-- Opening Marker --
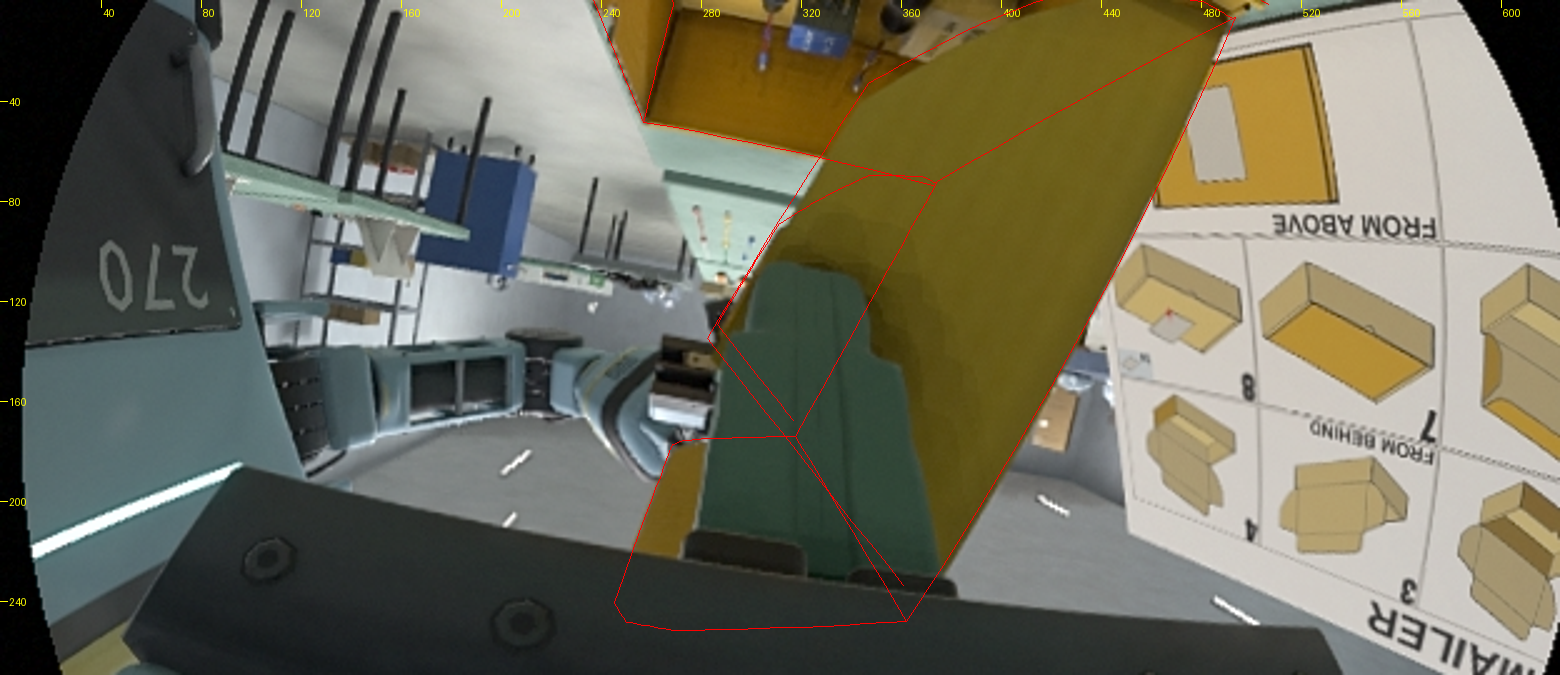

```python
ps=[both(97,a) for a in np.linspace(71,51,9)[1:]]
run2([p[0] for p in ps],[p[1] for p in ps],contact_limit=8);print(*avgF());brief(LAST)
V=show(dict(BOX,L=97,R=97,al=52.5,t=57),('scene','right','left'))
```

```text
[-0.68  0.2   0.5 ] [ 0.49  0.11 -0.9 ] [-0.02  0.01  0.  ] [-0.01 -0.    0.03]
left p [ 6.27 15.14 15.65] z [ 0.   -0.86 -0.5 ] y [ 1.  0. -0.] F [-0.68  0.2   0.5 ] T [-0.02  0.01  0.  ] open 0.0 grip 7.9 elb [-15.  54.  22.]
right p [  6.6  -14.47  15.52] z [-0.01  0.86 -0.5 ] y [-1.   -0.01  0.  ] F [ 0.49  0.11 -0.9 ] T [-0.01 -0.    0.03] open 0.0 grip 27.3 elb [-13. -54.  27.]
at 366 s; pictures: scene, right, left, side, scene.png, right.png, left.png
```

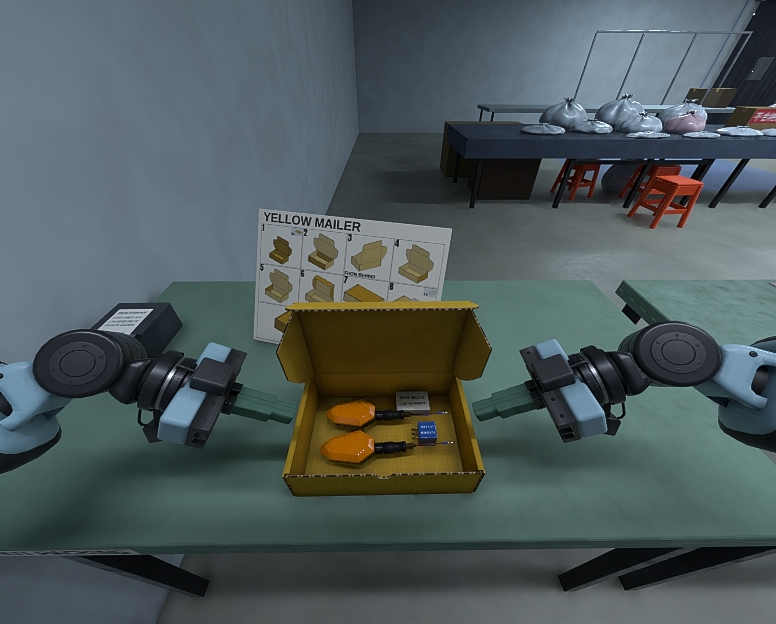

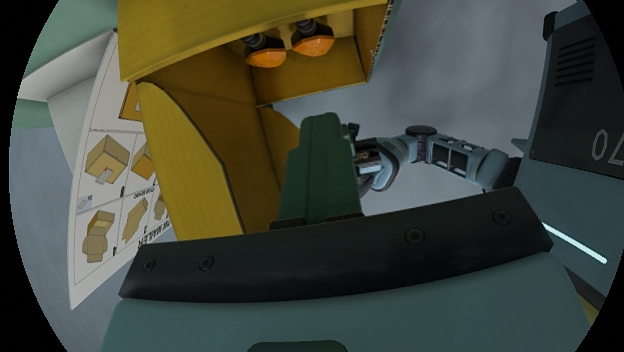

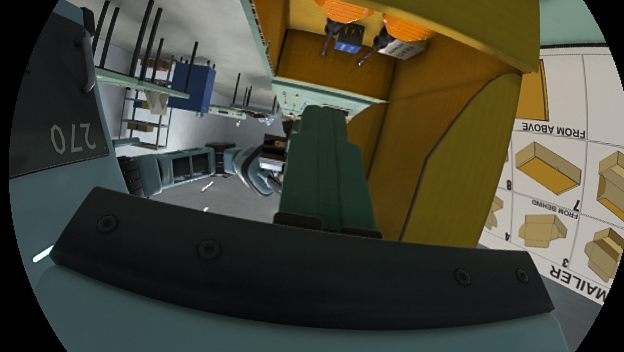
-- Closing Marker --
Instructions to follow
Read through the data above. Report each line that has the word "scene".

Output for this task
V=show(dict(BOX,L=97,R=97,al=52.5,t=57),('scene','right','left'))
at 366 s; pictures: scene, right, left, side, scene.png, right.png, left.png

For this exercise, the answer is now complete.